西武・武内夏暉は公立校からいかにして新人王投手へと成長したのか 叩き出した驚愕のデータ (2ページ目)
八幡南高・溝上虎芽主将 photo by Uchida Katsuharuこの記事に関連する写真を見る「昨年、プロに入る前に来ていただいた時に、体が本当に大きく、キャッチボールも球が全然沈まないので、本当にすごいなと思いました。自分たちと同じ高校の卒業生が夢を与えてくれているので、うれしいです」
今はメジャーリーグで活躍する今永昇太(カブス)は、八幡南高からほど近い北筑高の出身。

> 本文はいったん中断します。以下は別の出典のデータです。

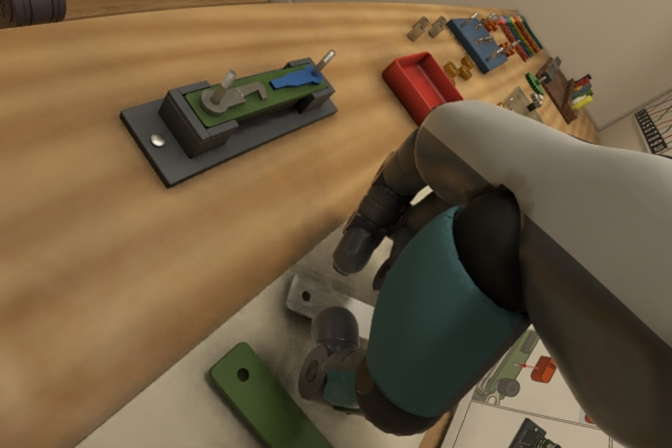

その後、駒大を経て、DeNAで活躍。今年から海を渡り、15勝(3敗)を挙げた。
武内も国学院大で揉まれ、昨年ドラフトでは3球団競合の末、西武に入団した。北九州市内の公立校から、プロの一線級左腕が2人も輩出されたことは、じつに興味深い。
【中学時代は野手に専念】
それでは、武内はどうして八幡南高へ入学したのか。プロで新人王を獲得するほどの投手なのだから、中学時代に多くの高校が勧誘へ動いてもおかしくはないだろう。
野球部1期生として入学した折尾愛真中時代は、2年時に左ヒジを手術した影響で、投手として脚光を浴びることはなく、野手に専念していた。ただ、武内が3年夏の大会を視察した福盛監督は、キャッチボールをする姿に目を奪われていた。
「フォームがめちゃめちゃきれいでしたね。体も大きかったので目立っていました。バッティングでも大きな当たりを飛ばしていましたよ」
それでも、中学で実績がなければ、強豪私学への進学は難しい。後日、八幡南高を志望していることを聞いた。
「折尾愛真中の監督さんが八幡南のOBということと、その当時の八幡南がちょうど秋季九州大会に初出場したり、夏の福岡大会でベスト4まで勝ち上がったりといったもあり、本人が希望してウチを受験してくれました」
こうした縁があって入学した八幡南高では、故障明けに加え、軟球から硬球に変わるということもあり、投手としては無理をさせず、野手メニューをこなしながら段階を踏んで育てていった。当時副部長だった大津敦司教諭は、「最初は投手という事実を知りませんでした」と懐かしそうに振り返る。